Further, in the point reduction circuit 11, as shown in FIG. 3, an inverter circuit IN1 is inserted between the fourth AND circuit AN4 and the OR circuit OR1. In this way, when the duty of the clock pulse CK3 generated from the oscillator 13 is not 50%, the ON and OFF states of the upper and lower limits of illuminance are reversed, as shown in FIG. The lighting time becomes longer, making it easier to judge the visibility of the upper and lower limits.

Furthermore, in the embodiment described above, when the illuminance reaches the upper limit, due to the function of the dimming circuit 11, the illuminance is at the upper limit when turned on, and completely turned off when turned off.

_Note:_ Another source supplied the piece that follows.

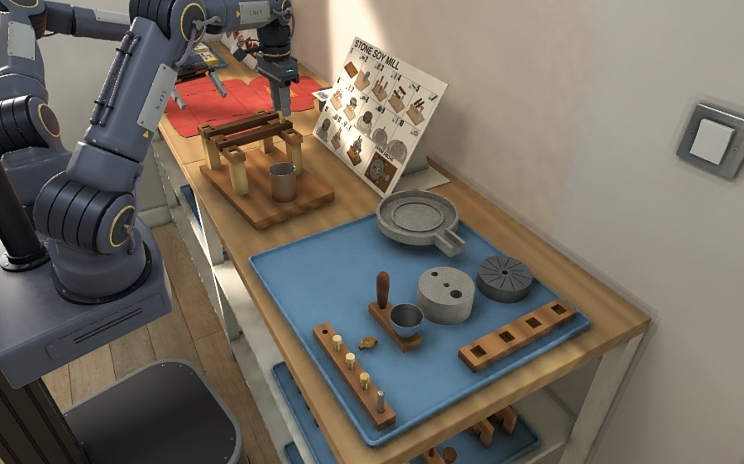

It is also possible to adopt a configuration in which light and dark illumination is repeated.

Incidentally, in any of the above-mentioned embodiments, the lighting means 15 itself is equipped with a lighting reduction circuit 1 as an alarm means.
1, but if the dimming of the illumination means 15 affects the illumination effect, a dedicated alarm lamp or the like may be connected as its load.

Further, a configuration may be adopted in which only one of the illuminance increase signal and the illuminance decrease signal is output, and there is no problem even if only the upper limit of illuminance is the subject of alarm, or only the lower limit of illuminance is the subject of alarm.

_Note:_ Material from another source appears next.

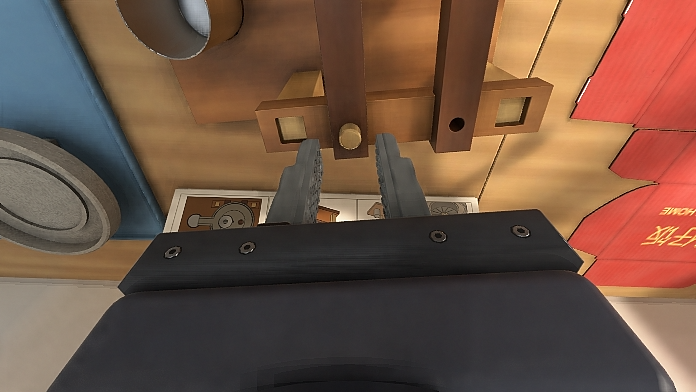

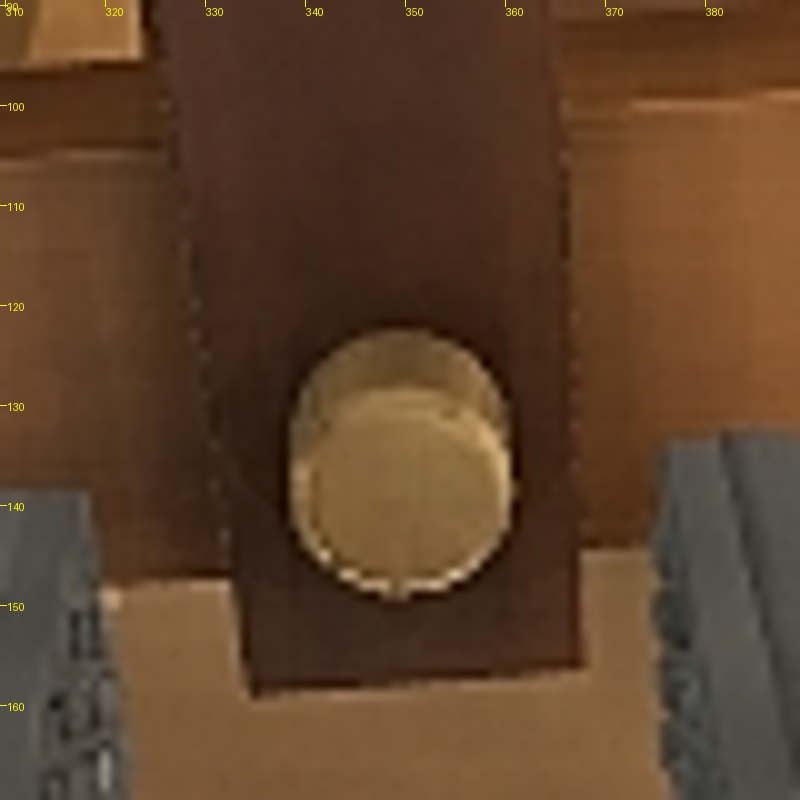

As detailed above, according to the present invention, the illuminance can be adjusted easily and safely using an easy-to-operate push switch, and by providing an alarm means to notify when the illuminance reaches the upper or lower limit, It is possible to provide an illuminance adjustment device that can perform illuminance adjustment operations without waste.

[Brief explanation of the drawing]

FIG. 1 is an overall block diagram showing one embodiment of the present invention, FIG. 2 is a timing chart showing the output of the up-down counter circuit 6, FIG. 3 is a block diagram showing another embodiment, and FIG. 4 is the same. This is a timing chart showing the operation. DESCRIPTION OF SYMBOLS 1... Switch means, 3... Illuminance setting means, 7... Lighting control means, 11... Flashing circuit (alarm means), 13
...oscillator, 15...illumination means.

Claims (1)

[Scope of utility model registration request] A switch means for outputting at least one of an illuminance increase signal and an illuminance decrease signal, and an illuminance setting means for setting illuminance data based on the input time of the output signal from the switch means and outputting an illuminance upper limit signal or an illuminance lower limit signal. , based on the above illuminance data, set m cycles out of n cycles of the reference clock signal to a high level, and set it to a high level for (n-m) cycles (however, n≧m).
lighting control means that outputs a lighting signal with a duty that sets the lighting signal to a low level; lighting means that lights with an illumination intensity determined by the duty of the lighting signal; and lighting control means that outputs a lighting signal with a duty that sets the lighting signal to a low level; An illuminance adjustment device comprising an alarm means for outputting an alarm signal when a signal and an illuminance lower limit signal are output at the same time.